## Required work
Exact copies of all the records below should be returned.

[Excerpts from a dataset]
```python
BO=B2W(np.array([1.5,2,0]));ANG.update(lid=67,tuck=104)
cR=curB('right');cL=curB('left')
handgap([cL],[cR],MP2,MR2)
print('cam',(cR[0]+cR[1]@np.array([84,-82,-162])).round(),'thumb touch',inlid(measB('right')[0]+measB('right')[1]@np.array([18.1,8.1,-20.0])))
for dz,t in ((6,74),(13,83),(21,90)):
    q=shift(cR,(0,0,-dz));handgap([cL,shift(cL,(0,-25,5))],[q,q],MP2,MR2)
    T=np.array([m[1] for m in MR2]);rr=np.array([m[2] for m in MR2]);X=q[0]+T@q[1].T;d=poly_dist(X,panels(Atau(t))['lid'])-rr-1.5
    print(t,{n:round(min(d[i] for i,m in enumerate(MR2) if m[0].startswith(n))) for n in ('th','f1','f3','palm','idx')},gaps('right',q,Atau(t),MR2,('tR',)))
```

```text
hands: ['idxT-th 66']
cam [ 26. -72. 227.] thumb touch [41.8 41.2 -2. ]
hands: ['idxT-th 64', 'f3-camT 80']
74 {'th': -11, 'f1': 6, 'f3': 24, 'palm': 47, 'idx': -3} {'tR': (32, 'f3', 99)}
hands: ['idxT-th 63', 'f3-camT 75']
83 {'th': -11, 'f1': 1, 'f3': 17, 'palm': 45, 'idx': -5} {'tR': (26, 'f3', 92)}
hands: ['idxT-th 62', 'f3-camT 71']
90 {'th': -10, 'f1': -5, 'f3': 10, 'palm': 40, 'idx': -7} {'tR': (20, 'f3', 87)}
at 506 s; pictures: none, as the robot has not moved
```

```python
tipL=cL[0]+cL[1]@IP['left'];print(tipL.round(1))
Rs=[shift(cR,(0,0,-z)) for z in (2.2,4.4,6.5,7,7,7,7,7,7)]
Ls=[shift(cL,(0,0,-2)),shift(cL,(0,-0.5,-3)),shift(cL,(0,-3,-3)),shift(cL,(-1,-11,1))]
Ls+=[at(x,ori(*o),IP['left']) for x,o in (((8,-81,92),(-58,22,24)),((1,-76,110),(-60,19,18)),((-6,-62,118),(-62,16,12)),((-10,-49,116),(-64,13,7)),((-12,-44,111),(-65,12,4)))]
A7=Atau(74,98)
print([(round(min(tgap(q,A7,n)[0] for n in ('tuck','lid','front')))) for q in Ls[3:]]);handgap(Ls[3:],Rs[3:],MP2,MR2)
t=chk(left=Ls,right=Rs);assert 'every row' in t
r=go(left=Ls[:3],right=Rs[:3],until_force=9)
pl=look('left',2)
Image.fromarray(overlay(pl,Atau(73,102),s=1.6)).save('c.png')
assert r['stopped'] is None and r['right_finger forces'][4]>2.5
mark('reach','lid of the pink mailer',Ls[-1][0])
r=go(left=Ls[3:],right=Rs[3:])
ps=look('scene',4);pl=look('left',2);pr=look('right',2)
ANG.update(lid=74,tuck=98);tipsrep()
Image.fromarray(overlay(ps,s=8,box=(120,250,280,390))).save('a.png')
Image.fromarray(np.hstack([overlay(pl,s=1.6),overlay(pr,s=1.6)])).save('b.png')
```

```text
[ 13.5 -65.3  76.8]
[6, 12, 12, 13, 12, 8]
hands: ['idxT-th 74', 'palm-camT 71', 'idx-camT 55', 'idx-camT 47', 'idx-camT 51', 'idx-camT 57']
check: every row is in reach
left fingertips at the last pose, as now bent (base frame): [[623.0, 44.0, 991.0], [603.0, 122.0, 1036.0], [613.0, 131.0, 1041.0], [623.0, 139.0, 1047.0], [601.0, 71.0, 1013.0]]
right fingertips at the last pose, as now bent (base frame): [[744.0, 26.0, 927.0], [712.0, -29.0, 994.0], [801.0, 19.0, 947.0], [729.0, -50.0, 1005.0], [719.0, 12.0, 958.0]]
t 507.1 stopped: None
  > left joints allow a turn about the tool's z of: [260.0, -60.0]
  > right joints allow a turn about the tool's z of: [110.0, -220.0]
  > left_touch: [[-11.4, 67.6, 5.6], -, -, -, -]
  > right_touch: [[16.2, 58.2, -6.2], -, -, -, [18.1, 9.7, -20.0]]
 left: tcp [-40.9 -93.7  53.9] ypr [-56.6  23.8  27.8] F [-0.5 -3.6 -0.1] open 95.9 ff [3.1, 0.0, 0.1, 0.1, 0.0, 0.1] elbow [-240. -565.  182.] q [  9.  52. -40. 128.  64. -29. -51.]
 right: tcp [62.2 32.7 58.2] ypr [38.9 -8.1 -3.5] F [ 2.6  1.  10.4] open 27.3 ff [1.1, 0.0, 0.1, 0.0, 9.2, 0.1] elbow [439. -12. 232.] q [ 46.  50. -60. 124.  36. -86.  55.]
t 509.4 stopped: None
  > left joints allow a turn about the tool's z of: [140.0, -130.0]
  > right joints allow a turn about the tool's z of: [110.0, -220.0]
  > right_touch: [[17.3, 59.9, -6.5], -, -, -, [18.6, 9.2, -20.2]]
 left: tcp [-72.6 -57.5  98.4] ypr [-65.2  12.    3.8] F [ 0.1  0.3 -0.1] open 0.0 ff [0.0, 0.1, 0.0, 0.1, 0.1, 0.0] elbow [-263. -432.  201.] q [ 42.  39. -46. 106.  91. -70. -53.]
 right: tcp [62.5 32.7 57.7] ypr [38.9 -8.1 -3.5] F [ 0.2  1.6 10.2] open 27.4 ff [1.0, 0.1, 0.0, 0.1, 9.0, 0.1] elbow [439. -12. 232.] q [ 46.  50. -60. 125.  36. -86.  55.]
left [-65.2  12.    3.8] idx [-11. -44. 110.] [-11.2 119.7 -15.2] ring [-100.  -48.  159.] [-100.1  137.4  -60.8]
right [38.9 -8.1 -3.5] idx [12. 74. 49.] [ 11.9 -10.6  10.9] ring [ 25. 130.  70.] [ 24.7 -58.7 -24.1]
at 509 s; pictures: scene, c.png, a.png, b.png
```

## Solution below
```python
BO=B2W(np.array([1.5,2,0]));ANG.update(lid=67,tuck=104)
cR=curB('right');cL=curB('left')
handgap([cL],[cR],MP2,MR2)
print('cam',(cR[0]+cR[1]@np.array([84,-82,-162])).round(),'thumb touch',inlid(measB('right')[0]+measB('right')[1]@np.array([18.1,8.1,-20.0])))
for dz,t in ((6,74),(13,83),(21,90)):
    q=shift(cR,(0,0,-dz));handgap([cL,shift(cL,(0,-25,5))],[q,q],MP2,MR2)
    T=np.array([m[1] for m in MR2]);rr=np.array([m[2] for m in MR2]);X=q[0]+T@q[1].T;d=poly_dist(X,panels(Atau(t))['lid'])-rr-1.5
    print(t,{n:round(min(d[i] for i,m in enumerate(MR2) if m[0].startswith(n))) for n in ('th','f1','f3','palm','idx')},gaps('right',q,Atau(t),MR2,('tR',)))
```

```text
hands: ['idxT-th 66']
cam [ 26. -72. 227.] thumb touch [41.8 41.2 -2. ]
hands: ['idxT-th 64', 'f3-camT 80']
74 {'th': -11, 'f1': 6, 'f3': 24, 'palm': 47, 'idx': -3} {'tR': (32, 'f3', 99)}
hands: ['idxT-th 63', 'f3-camT 75']
83 {'th': -11, 'f1': 1, 'f3': 17, 'palm': 45, 'idx': -5} {'tR': (26, 'f3', 92)}
hands: ['idxT-th 62', 'f3-camT 71']
90 {'th': -10, 'f1': -5, 'f3': 10, 'palm': 40, 'idx': -7} {'tR': (20, 'f3', 87)}
at 506 s; pictures: none, as the robot has not moved
```

```python
tipL=cL[0]+cL[1]@IP['left'];print(tipL.round(1))
Rs=[shift(cR,(0,0,-z)) for z in (2.2,4.4,6.5,7,7,7,7,7,7)]
Ls=[shift(cL,(0,0,-2)),shift(cL,(0,-0.5,-3)),shift(cL,(0,-3,-3)),shift(cL,(-1,-11,1))]
Ls+=[at(x,ori(*o),IP['left']) for x,o in (((8,-81,92),(-58,22,24)),((1,-76,110),(-60,19,18)),((-6,-62,118),(-62,16,12)),((-10,-49,116),(-64,13,7)),((-12,-44,111),(-65,12,4)))]
A7=Atau(74,98)
print([(round(min(tgap(q,A7,n)[0] for n in ('tuck','lid','front')))) for q in Ls[3:]]);handgap(Ls[3:],Rs[3:],MP2,MR2)
t=chk(left=Ls,right=Rs);assert 'every row' in t
r=go(left=Ls[:3],right=Rs[:3],until_force=9)
pl=look('left',2)
Image.fromarray(overlay(pl,Atau(73,102),s=1.6)).save('c.png')
assert r['stopped'] is None and r['right_finger forces'][4]>2.5
mark('reach','lid of the pink mailer',Ls[-1][0])
r=go(left=Ls[3:],right=Rs[3:])
ps=look('scene',4);pl=look('left',2);pr=look('right',2)
ANG.update(lid=74,tuck=98);tipsrep()
Image.fromarray(overlay(ps,s=8,box=(120,250,280,390))).save('a.png')
Image.fromarray(np.hstack([overlay(pl,s=1.6),overlay(pr,s=1.6)])).save('b.png')
```

```text
[ 13.5 -65.3  76.8]
[6, 12, 12, 13, 12, 8]
hands: ['idxT-th 74', 'palm-camT 71', 'idx-camT 55', 'idx-camT 47', 'idx-camT 51', 'idx-camT 57']
check: every row is in reach
left fingertips at the last pose, as now bent (base frame): [[623.0, 44.0, 991.0], [603.0, 122.0, 1036.0], [613.0, 131.0, 1041.0], [623.0, 139.0, 1047.0], [601.0, 71.0, 1013.0]]
right fingertips at the last pose, as now bent (base frame): [[744.0, 26.0, 927.0], [712.0, -29.0, 994.0], [801.0, 19.0, 947.0], [729.0, -50.0, 1005.0], [719.0, 12.0, 958.0]]
t 507.1 stopped: None
  > left joints allow a turn about the tool's z of: [260.0, -60.0]
  > right joints allow a turn about the tool's z of: [110.0, -220.0]
  > left_touch: [[-11.4, 67.6, 5.6], -, -, -, -]
  > right_touch: [[16.2, 58.2, -6.2], -, -, -, [18.1, 9.7, -20.0]]
 left: tcp [-40.9 -93.7  53.9] ypr [-56.6  23.8  27.8] F [-0.5 -3.6 -0.1] open 95.9 ff [3.1, 0.0, 0.1, 0.1, 0.0, 0.1] elbow [-240. -565.  182.] q [  9.  52. -40. 128.  64. -29. -51.]
 right: tcp [62.2 32.7 58.2] ypr [38.9 -8.1 -3.5] F [ 2.6  1.  10.4] open 27.3 ff [1.1, 0.0, 0.1, 0.0, 9.2, 0.1] elbow [439. -12. 232.] q [ 46.  50. -60. 124.  36. -86.  55.]
t 509.4 stopped: None
  > left joints allow a turn about the tool's z of: [140.0, -130.0]
  > right joints allow a turn about the tool's z of: [110.0, -220.0]
  > right_touch: [[17.3, 59.9, -6.5], -, -, -, [18.6, 9.2, -20.2]]
 left: tcp [-72.6 -57.5  98.4] ypr [-65.2  12.    3.8] F [ 0.1  0.3 -0.1] open 0.0 ff [0.0, 0.1, 0.0, 0.1, 0.1, 0.0] elbow [-263. -432.  201.] q [ 42.  39. -46. 106.  91. -70. -53.]
 right: tcp [62.5 32.7 57.7] ypr [38.9 -8.1 -3.5] F [ 0.2  1.6 10.2] open 27.4 ff [1.0, 0.1, 0.0, 0.1, 9.0, 0.1] elbow [439. -12. 232.] q [ 46.  50. -60. 125.  36. -86.  55.]
left [-65.2  12.    3.8] idx [-11. -44. 110.] [-11.2 119.7 -15.2] ring [-100.  -48.  159.] [-100.1  137.4  -60.8]
right [38.9 -8.1 -3.5] idx [12. 74. 49.] [ 11.9 -10.6  10.9] ring [ 25. 130.  70.] [ 24.7 -58.7 -24.1]
at 509 s; pictures: scene, c.png, a.png, b.png
```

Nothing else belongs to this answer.